Yao Mengsha, Allayioti Maria, Saldich Emily, Wong Georgia, Wang Chunming, Luczak Susan E, Rosen I G
Department of Mathematics Temple University Philadelphia PA 19122, USA.
Department of Mathematics University of Southern California Los Angeles CA 90089-2532, USA.
Appl Math Mod Chall. 2024 Mar;2(1):38-69. doi: 10.3934/ammc.2024003.

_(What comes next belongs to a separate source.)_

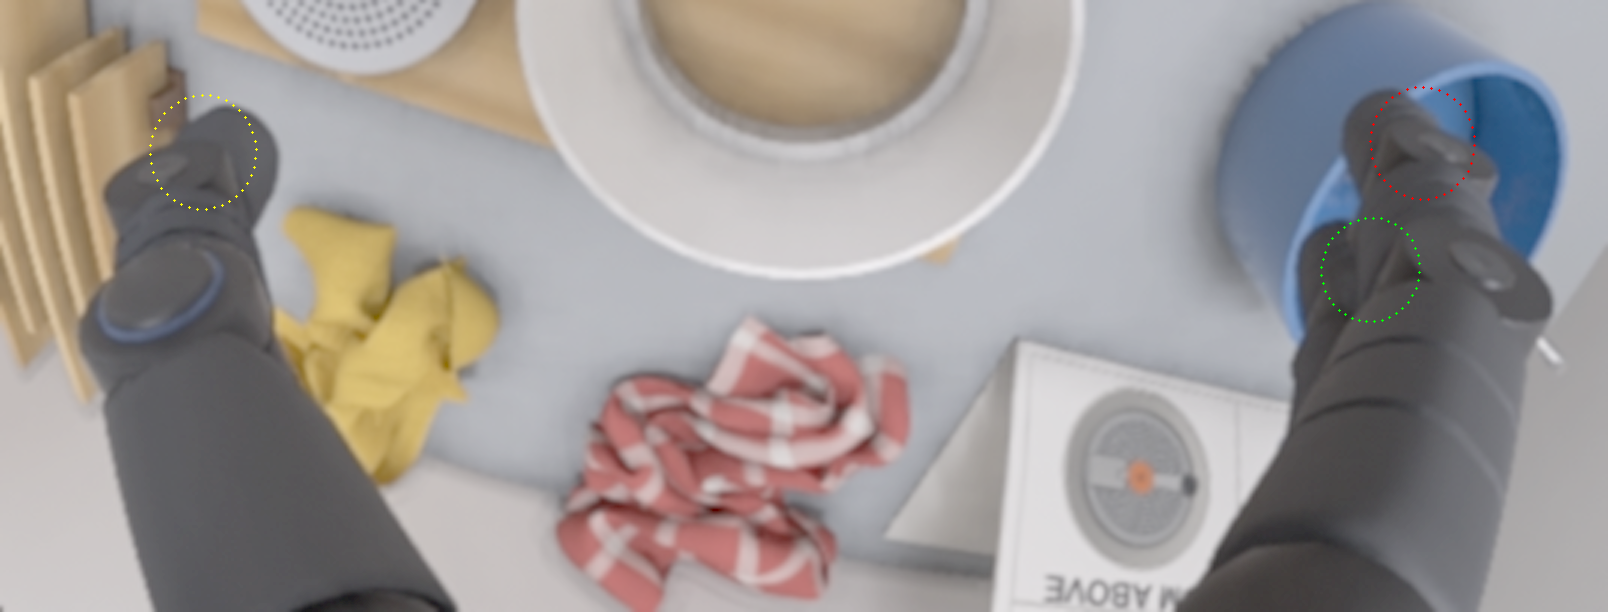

The utility of newly developed wearable biosensors for passively, non-invasively, and continuously measuring transdermal alcohol levels in the body in real time has been limited by the fact that raw transdermal alcohol data does not consistently correlate (quantitatively or temporally) with interpretable metrics of breath and blood across individuals, devices, and the environment. A novel method using a population model in the form of a random abstract hybrid system of ordinary and partial differential equations and linear quadratic tracking control in Hilbert space is developed to estimate blood or breath alcohol concentration from the biosensor-produced transdermal alcohol level signal. Using human subject data in the form of 270 drinking episodes, the method is shown to produce estimates of blood or breath alcohol concentration that are highly correlated and thus good predictors of breath analyzer measurements. Moreover, although the method requires some advanced offline training on a laptop or on the cloud, it produces the estimated blood or breath alcohol concentration recursively online in real time and requires only computations that could be carried out on either the biosensor's built-in processor or on a portable mobile device such as a phone or tablet.
新开发的可穿戴生物传感器用于实时被动、非侵入性且连续地测量人体透皮酒精水平,其效用受到限制,原因在于原始透皮酒精数据在个体、设备和环境之间,与可解释的呼气和血液指标(在定量或时间方面)并非始终相关。本文开发了一种新方法,该方法采用以常微分方程和偏微分方程的随机抽象混合系统形式的总体模型以及希尔伯特空间中的线性二次跟踪控制,以从生物传感器产生的透皮酒精水平信号估计血液或呼气酒精浓度。利用270次饮酒事件形式的人体受试者数据,该方法显示出能够产生与呼气分析仪测量值高度相关的血液或呼气酒精浓度估计值,因此是呼气分析仪测量值的良好预测指标。此外,尽管该方法需要在笔记本电脑或云端进行一些高级离线训练,但它能实时递归地在线产生估计的血液或呼气酒精浓度,并且只需要在生物传感器的内置处理器或诸如手机或平板电脑等便携式移动设备上即可进行计算。